Un plan que j'ai pu lire avant retoquage par une commission (pas moyen de savoir où : Assemblée, sénat, UMP ?) d'imposer aux cadres "libres" 255 jours de travail par an.
255 j c'est 365 moins 52 * 2 (les week-ends) moins 6 (1er janvier, Noël, Lundi de Paques, Jeudi de l'Ascension, Lundi de Pentecôte, 1er et 8 mai, 14 juillet et 15 août, mais vu que certains tombent aussi des samedis ou dimanches, en moyenne ça doit bien faire 6, non ?)

Donc en gros, le forfait c'était les jours ouvrés.


Un retoquage à 235 j par an, c'est déjà mieux. Ca fait 4 semaines complètes. La 5e inventée par les socialistes en 81 passant donc à la trappe.

Ce qu'il faut bien comprendre, c'est l'idée générale de supprimer d'abord pour les cadres "sup" puis "moyens", puis les agents de maîtrise, et enfin les "exécutants" (terme politiquement correct incluant "les autres"), des mesures de plus en plus contraignantes.

Bien sûr, on connaît la haine de certains UMP envers les 35 heures qui, il faut bien le dire, on foutu le bordel, parce que bon, c'est une mesure qui a été appliquée mais qui n'a pas pris, c'est évident.
Sans être grand clerc, ni polytechnicien, les 35h sont une mesure qui devait être discutée et qui au final a été imposée. En lieu et place du dialogue social, on est passé par la force. Droite (et Médef), gestionnaires des conventions collective (je pense à toi, Syntec), et syndicats, locaux comme nationaux, ont agit je pense d'une façon pas forcément appropriée. La critique est facile, comme souvent, mais alors qu'une concertation aurait dû avoir lieu branche par branche, par exemple, ça a foiré.
Le but de cette mesure, les 35h, c'était quoi au final ? Trouver du boulot, permettre de libérer des créneaux pour employer plus de gens. Seulement, cette mesure on la comprend facilement dans les grandes structures, moins ailleurs. Ou alors dans les petites structures, modulo une discussion, cela pouvait mener à (a) plus de vacances effectives et/ou (b) des heures sup rémunérées.
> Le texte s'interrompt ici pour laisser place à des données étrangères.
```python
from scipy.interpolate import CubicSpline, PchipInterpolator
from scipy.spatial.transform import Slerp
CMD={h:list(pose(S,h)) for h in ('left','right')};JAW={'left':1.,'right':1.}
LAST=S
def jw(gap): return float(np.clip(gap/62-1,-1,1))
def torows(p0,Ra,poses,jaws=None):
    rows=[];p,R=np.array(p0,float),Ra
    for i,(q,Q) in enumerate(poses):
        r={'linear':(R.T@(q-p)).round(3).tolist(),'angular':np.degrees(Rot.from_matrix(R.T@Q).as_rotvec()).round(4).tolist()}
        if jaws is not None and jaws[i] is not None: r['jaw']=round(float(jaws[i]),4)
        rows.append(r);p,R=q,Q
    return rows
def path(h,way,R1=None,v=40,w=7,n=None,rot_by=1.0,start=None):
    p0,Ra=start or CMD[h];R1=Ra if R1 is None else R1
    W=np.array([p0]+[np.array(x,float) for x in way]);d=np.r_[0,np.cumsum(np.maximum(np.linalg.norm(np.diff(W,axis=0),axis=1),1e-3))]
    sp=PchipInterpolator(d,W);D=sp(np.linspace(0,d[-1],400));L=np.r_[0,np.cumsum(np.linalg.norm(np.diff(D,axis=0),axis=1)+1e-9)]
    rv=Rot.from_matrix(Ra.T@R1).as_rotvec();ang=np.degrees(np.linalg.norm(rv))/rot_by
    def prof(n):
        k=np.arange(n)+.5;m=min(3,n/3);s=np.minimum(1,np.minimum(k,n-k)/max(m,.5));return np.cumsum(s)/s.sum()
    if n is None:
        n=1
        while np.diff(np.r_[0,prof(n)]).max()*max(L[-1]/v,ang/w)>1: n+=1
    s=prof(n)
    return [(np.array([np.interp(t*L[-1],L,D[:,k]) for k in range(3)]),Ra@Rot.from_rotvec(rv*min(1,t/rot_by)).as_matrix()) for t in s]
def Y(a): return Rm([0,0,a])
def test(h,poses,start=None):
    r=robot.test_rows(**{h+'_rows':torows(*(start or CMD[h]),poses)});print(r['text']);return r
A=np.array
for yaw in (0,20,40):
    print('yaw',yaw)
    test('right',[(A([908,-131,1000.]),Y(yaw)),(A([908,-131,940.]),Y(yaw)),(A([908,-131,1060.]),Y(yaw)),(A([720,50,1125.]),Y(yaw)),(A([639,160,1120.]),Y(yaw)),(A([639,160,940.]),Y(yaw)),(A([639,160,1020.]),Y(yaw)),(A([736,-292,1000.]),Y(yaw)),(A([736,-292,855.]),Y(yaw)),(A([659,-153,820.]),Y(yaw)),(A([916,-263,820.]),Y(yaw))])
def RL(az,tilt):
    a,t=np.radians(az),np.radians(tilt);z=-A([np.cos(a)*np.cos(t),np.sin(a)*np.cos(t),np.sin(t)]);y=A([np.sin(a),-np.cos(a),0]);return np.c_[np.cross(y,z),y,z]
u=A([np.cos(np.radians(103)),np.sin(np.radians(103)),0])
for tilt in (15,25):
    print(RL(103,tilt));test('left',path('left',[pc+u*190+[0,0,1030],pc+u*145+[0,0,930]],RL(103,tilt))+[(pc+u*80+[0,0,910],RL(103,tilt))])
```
L'exemple de l'hôpital est pour moi est pour moi clairement le bon contre-exemple : on a rien fait pour tout arranger, on a diminuer les effectifs (ou au mieux gelé). Comment dans ces conditions appliquer les 35h ? Hors, pour des raisons à la fois personnelles (salut frangin) et citoyennes, je pense qu'il est primordial de disposer d'équipes médicales en nombre suffisant, justement, pour n'assurer que 35h, si c'est possible. Qui a envie d'infirmière, médecins, chirurgiens, manipulateurs, etc. crevés ? de gardes bâclés par la fatigue (et pourtant, ce n'est pas le cas, et à quel prix pour les personnels, demandez à ma cousine L, ma tante MJ, mon frère et son épouse...). Et pourtant, ils continuent à avoir des horaires complètement démentes du fait de sous effectifs et "à cause des 35h". Comme souvent, on fait passer un symptôme extérieur pour la maladie...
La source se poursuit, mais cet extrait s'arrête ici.